Provavelmente não irá saber o que a acordou, aliás como é normal; Se o calor da noite, se a trovoada longínqua mas persistente como um ronronar surdo, se a chuva miúda e certa se as saudades que lhe roem o peito. O certo é que mais uma vez acordou e ainda é noite fechada.
Descalça foi à janela, abriu-a de par em par e deixou que a brisa fresca da noite lhe percorresse o corpo coberto pela translucida camisa de noite que lhe disfarçava as formas femininas. A aragem morna e o silencio apenas cortado pelo trovão ao longe enchiam-na de uma paz magoada que não sabia descrever. Na sua mesa de cabeceira repousava o diário aberto e a caneta, as palavras que ensaiara escrever para extirpar a dor, para arrancar aquele espinho eternamente cravado no seu coração e que não cessava de fazê-lo sangrar, eram como conchas vazias rolando na espuma da maré. Nada!Nem uma única palavra traduzia a amálgama de sentimentos que a assolavam. A noite carregada de nuvens ameaçadoras tinha uma estranha luminosidade, a luz da lua brilhava pardacenta por trás da densa cabeleira de nuvens emprestando ao ar aquela fulguração esquisita, amarelada, acobreada e algo rosada que caía do céu como um manto. O silêncio era absoluto! Nem o restolhar das aves nos ninhos, nem o pio de algum mocho ou ave nocturna, nem as folhas pareciam mexer-se. Nada bulia, era como se o mundo se tivesse imobilizado naquele instante, cristalizado, transformado em pedra por alguma Circe desconhecida que rondasse as estradas desertas e os perdidos caminhos dos homens.
Debruçada na janela deixava-se embalar pela morna brisa que lhe deixava os cabelos em desalinho e a percorria como uma carícia doce e suave. Os olhos fechados e o coração longe...Muito longe...Em outras noites, noutros braços bem mais reais que os do vento, noutras carícias mais ternas que as de uma noite de verão onde a chuva quente lhe encharcava a delicada camisa colando-a à pele. E o sonho, a dor, a ausência, o desejo de ter o que jamais teria, o que jamais seria seu, inundavam-lhe a alma subindo aos poucos, apertando-a, estrangulando-a como uma cobra traiçoeira num abraço fatal. O espinho cravava-se mais um pouco no seu coração e a dor tornava-se mais forte, dos olhos teimosamente cerrados desciam pesadas gotas que se juntavam às lágrimas vindas do céu. A tristeza do alto era como um xaile que lhe dava abrigo, que a escondia no seu seio e lhe dava de certa forma conforto. Tal como ela a natureza chorava, tal como ela a natureza estava ferida, magoada, só. Aquele silencio que o ribombar ainda manso e distante do trovão cortava fazia o seu peito elevar-se num espasmo cadenciado que aos poucos ia aliviando a amargura que, de certo, fora a causa do seu despertar e de mais outra noite de insónia. As sua lágrimas sentidas e quentes caiam junto com a chuva morna nas pedras da calçada engrossando a bátega que caía agora com mais força deixando-a de cabelos ensopados e a camisa totalmente colada à pele. Parecia nada sentir, entregava à noite a sua dor, a sua imensa dor que jamais confessava, que jamais dizia a extensão, o tamanho, o rasgão profundo que na sua vida havia sido feito.
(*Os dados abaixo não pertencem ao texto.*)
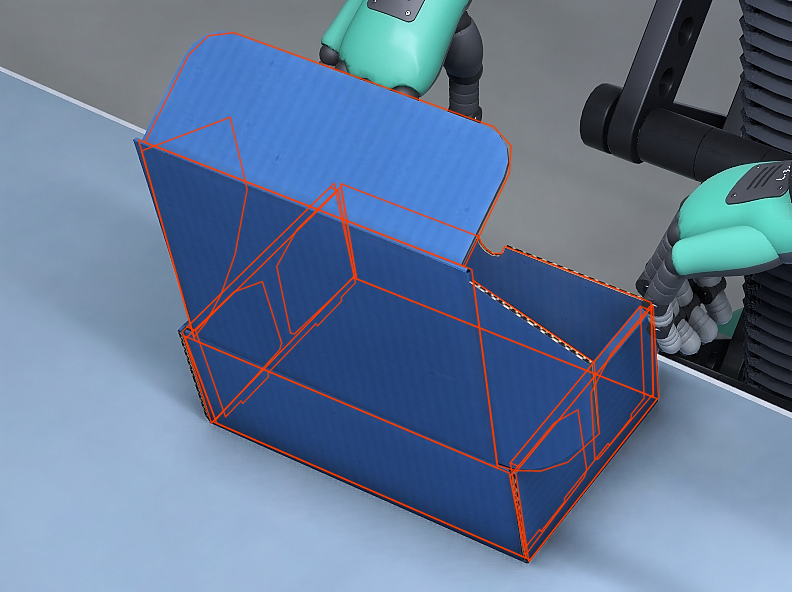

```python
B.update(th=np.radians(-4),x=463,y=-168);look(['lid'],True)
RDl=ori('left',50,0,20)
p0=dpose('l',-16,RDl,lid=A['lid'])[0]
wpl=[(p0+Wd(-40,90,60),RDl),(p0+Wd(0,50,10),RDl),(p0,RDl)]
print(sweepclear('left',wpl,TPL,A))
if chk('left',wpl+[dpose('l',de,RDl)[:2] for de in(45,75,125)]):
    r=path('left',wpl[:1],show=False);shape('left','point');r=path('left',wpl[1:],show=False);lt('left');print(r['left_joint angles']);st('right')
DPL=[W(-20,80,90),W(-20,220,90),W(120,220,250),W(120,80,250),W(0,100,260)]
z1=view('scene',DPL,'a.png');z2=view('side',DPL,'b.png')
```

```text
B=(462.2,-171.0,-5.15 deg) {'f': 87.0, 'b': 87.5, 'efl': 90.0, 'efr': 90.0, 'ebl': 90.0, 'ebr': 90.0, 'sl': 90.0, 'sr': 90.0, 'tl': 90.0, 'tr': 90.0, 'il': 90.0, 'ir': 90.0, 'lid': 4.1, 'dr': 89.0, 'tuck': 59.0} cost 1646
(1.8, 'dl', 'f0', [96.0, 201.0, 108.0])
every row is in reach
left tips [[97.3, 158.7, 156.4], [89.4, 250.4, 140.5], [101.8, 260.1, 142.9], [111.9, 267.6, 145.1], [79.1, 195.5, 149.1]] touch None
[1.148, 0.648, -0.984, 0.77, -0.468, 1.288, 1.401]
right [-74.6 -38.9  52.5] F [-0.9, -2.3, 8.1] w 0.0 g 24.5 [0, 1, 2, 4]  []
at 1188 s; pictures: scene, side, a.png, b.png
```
A trovoada estava agora bem mais próxima e um relâmpago forte e brilhante risca o céu pardacento fazendo-a abrir os olhos e desfrutar do espectáculo. O ar ficou impregnado daquele cheiro característico das descargas eléctricas em tempo de chuva e por momentos a sua atenção elevou-se para o Alto, para aquela demonstração de força da natureza, tomou como que consciência do tamanho ridículo da sua dor, da sua própria pequenez frente a uma força como aquela. A dor abrandou, deixou-se tocar. E dos seus lábios um breve murmúrio se elevou que a aragem morna e as gotas de chuva quente levaram até se perder; Obrigada, obrigada!